The tale of Typhoon is a hallmark of this kind of expense. A group of foreign governments agree to pool resources. Studies are done, contracts are drawn up, then everything goes down the pan because one country doesn’t like the way it’s being put together. So the remaining countries now have to reassess the situation, come to a new agreement and sign a new batch of contracts.

At this point, someone else comes along and says they want it. Again new agreements are drawn up, contracts are signed. Then one of the original partners decides they’d very much like it if the aircraft could fulfil some new role that was never originally intended and which only they have a need for.

New agreements are drawn up. New contracts are signed.

All of this costs money and entails delays. Delays are bad because it makes it difficult for manufacturers to predict their future budgets. They’re simply not going to lay down money for new plant machinery or order expensive key components without a guarantee that there will be new work on the horizon. This is simply good business practice and you can’t really knock a company for doing it.

But even then, when the project has been approved and production is underway, politics can still rear its ugly head. A new government comes in and they decide they don’t need as many shiny, pointy things for the air force over the next 20 years, so they cut orders by 25%.

The manufacturer still has to make money and has already invested large sums in R&D, so that cost now gets spread over the smaller batch, driving up the unit price. In addition, they still want to make a reasonable profit and without large future orders, they have no real choice but to take that cut now.
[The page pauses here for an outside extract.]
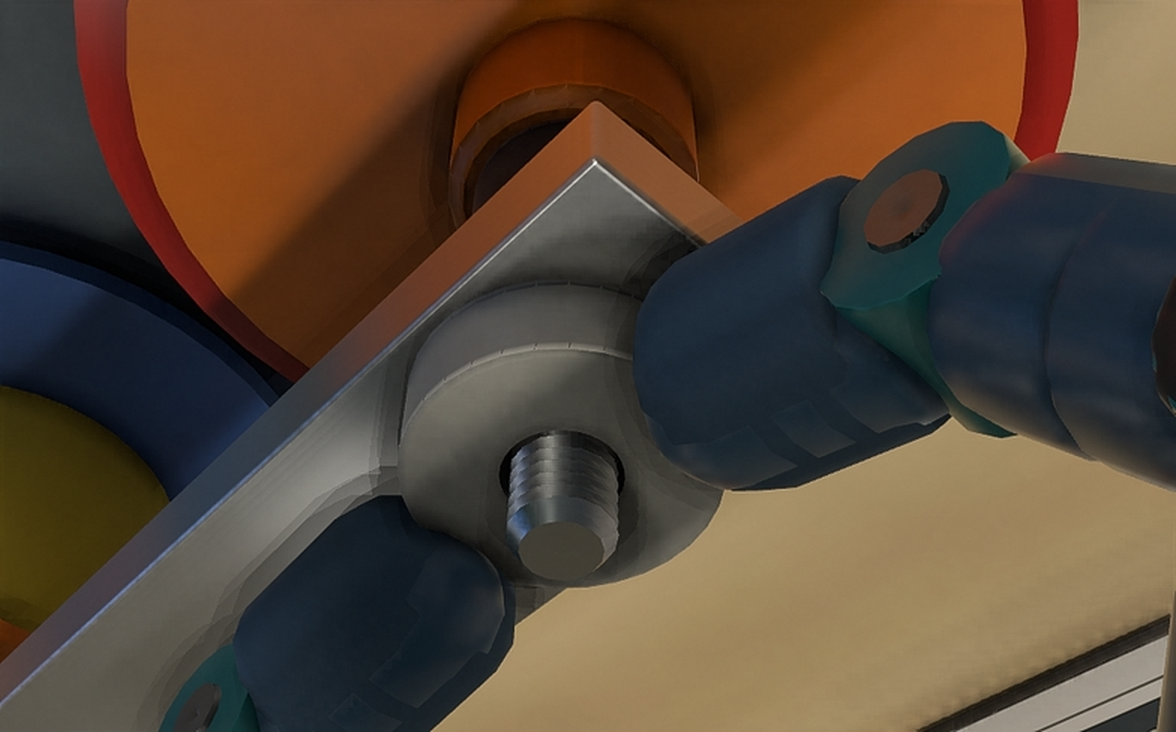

The reduced numbers also affect the supply from sub-contractors. Those small companies are looking at their books the same way the big “system of systems integrator” (I hate that phrase) does. Subsequently, they will essentially penalise the main manufacturer for their reduced-order size.

But it doesn’t end there. The main manufacturer then gets another nasty letter from the government; “we want you to slow down production”. Basically, the government is trying to do what all governments do, and that’s balance the books by pushing as many expenses as they can into the future, irrespective of the total cost to the project. This is the essence, for example, of Private Finance Initiatives (PFI).

So the manufacturer now has to produce 10 fewer planes per year. They could tell everyone to just work really slowly and take more coffee breaks, but that still costs the same in labour along with a reduction of income from sales. A much more economical solution is to simply release a proportion of the workforce. Of course, this is a short term measure only.

The planes still have to be produced eventually, so the man-hours required to do it will still have to be accounted for at some point. Except that now you have to pay for another year or so of bills. So not only has the project been delayed, but it also just got a bit more expensive overall.

At this point it seems that politics couldn’t do any more damage, however the Government still has one more ace in the hole.

See, at the last election, our now incumbent fictitious government won a new marginal seat. Given that elections are essentially won and lost in the marginal constituencies, the government would now quite like to hold on to this one. So they sign a deal with the manufacturer to hand production of the control surfaces to a factory in the marginal constituency, securing both jobs and political capital in one fell swoop.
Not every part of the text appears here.